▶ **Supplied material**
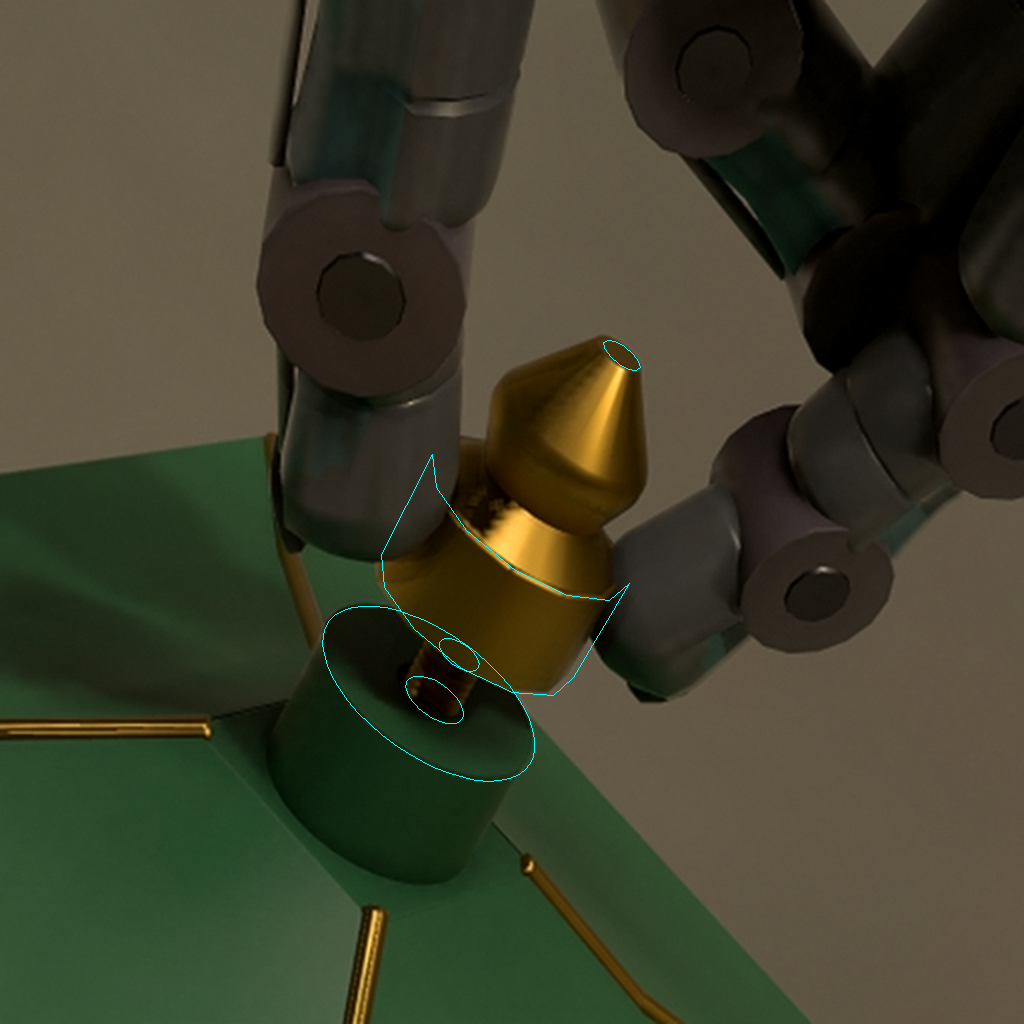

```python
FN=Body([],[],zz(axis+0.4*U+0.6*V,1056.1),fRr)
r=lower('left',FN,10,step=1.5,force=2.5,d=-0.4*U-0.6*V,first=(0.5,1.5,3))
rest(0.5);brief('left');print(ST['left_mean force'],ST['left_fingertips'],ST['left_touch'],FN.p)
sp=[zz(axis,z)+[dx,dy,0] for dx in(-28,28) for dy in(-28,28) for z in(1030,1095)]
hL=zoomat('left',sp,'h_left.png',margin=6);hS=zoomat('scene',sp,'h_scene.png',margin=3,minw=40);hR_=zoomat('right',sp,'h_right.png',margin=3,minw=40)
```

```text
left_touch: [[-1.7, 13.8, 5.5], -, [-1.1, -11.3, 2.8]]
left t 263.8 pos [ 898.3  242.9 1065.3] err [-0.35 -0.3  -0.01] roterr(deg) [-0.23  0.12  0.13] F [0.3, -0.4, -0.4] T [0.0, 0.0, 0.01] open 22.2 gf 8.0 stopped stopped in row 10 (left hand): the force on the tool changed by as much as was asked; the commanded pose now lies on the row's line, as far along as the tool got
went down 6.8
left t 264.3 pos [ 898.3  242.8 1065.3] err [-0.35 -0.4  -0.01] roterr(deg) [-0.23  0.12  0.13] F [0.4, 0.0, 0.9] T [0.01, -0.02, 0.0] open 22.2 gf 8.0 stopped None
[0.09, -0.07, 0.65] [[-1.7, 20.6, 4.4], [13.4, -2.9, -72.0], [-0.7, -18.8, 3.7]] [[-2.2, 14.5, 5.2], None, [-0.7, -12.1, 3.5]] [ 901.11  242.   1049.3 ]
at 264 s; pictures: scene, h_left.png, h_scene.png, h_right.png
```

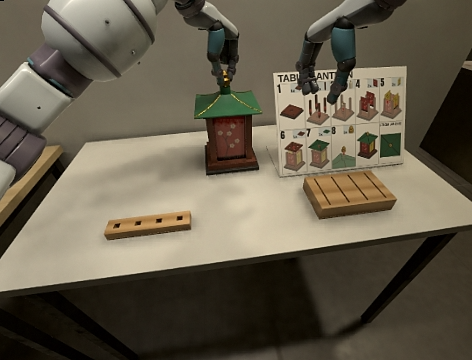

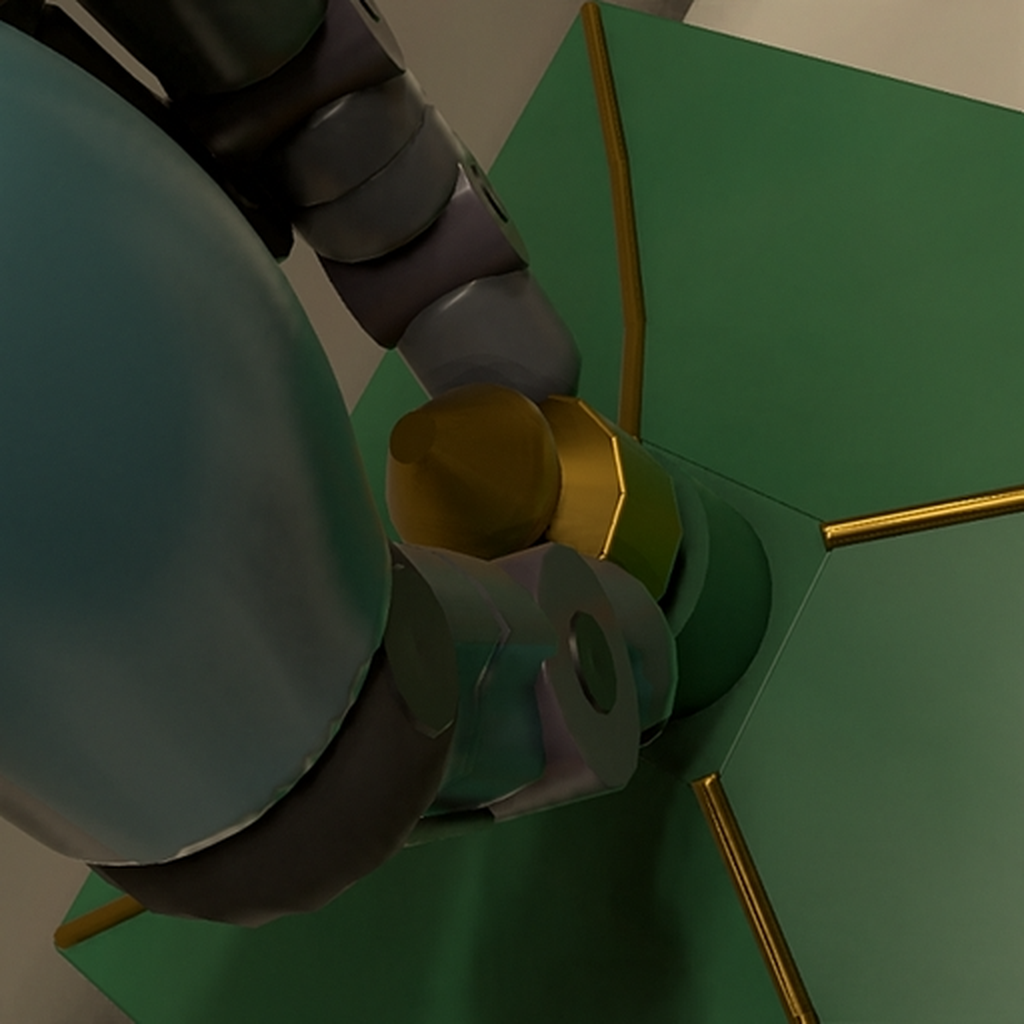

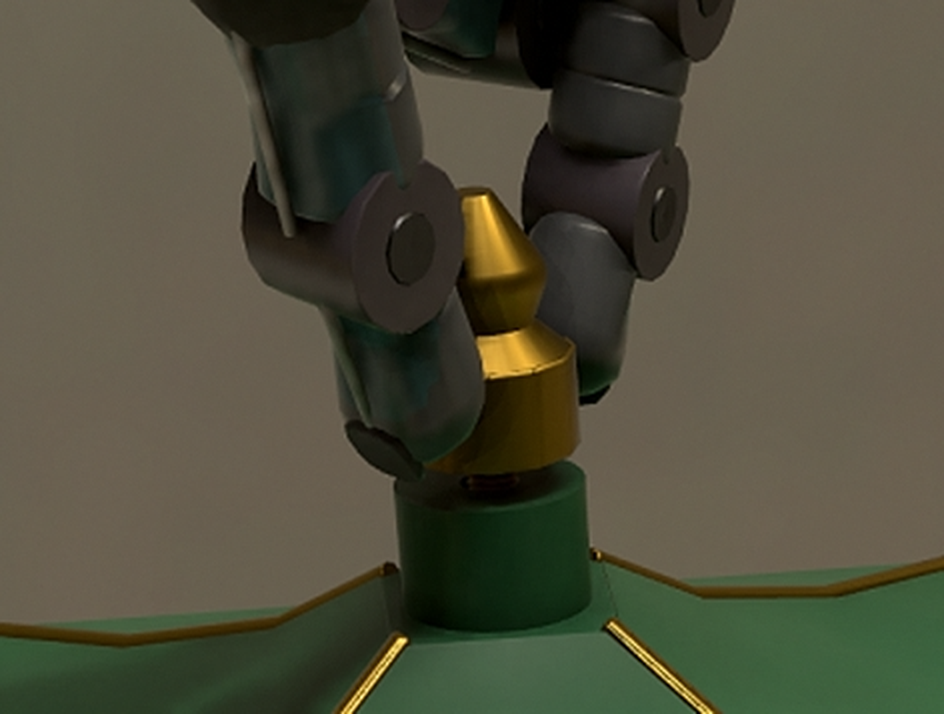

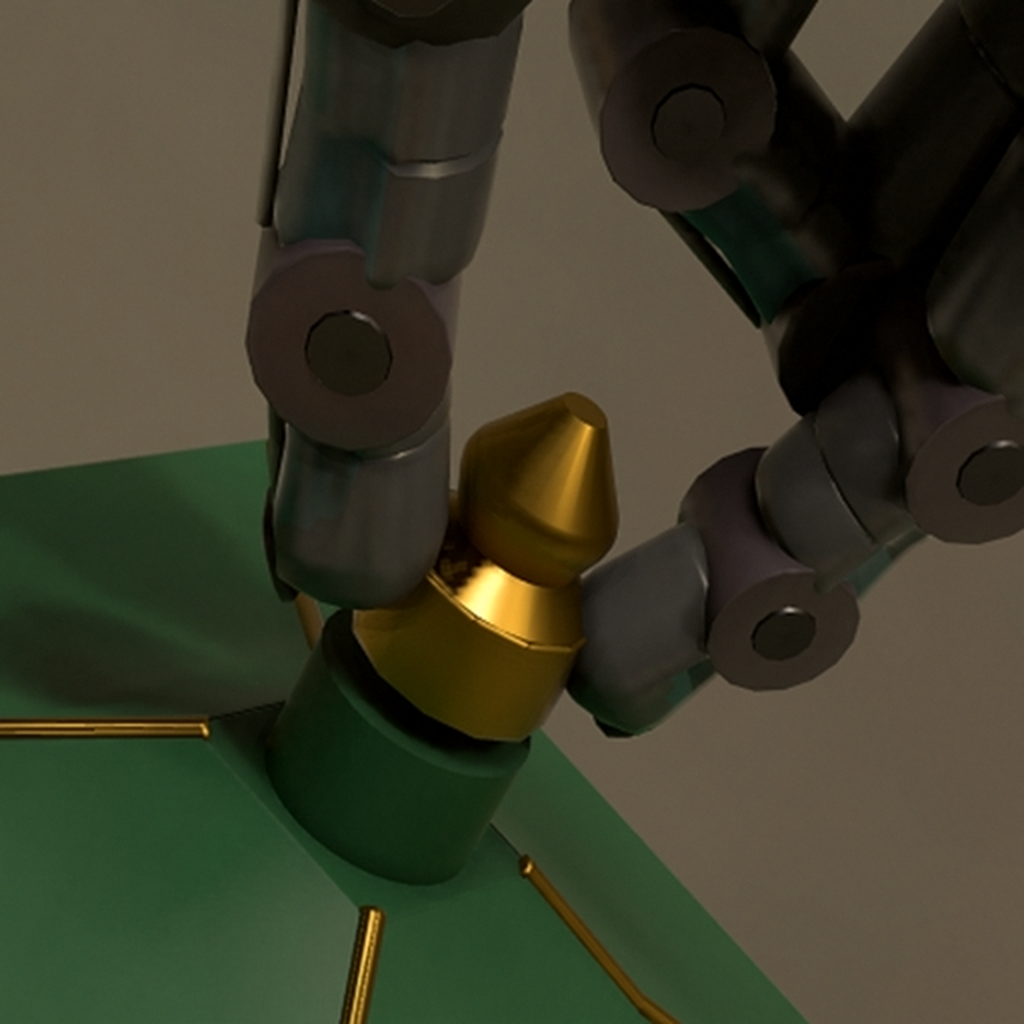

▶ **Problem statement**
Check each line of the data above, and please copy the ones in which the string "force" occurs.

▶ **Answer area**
r=lower('left',FN,10,step=1.5,force=2.5,d=-0.4*U-0.6*V,first=(0.5,1.5,3))
rest(0.5);brief('left');print(ST['left_mean force'],ST['left_fingertips'],ST['left_touch'],FN.p)
left t 263.8 pos [ 898.3  242.9 1065.3] err [-0.35 -0.3  -0.01] roterr(deg) [-0.23  0.12  0.13] F [0.3, -0.4, -0.4] T [0.0, 0.0, 0.01] open 22.2 gf 8.0 stopped stopped in row 10 (left hand): the force on the tool changed by as much as was asked; the commanded pose now lies on the row's line, as far along as the tool got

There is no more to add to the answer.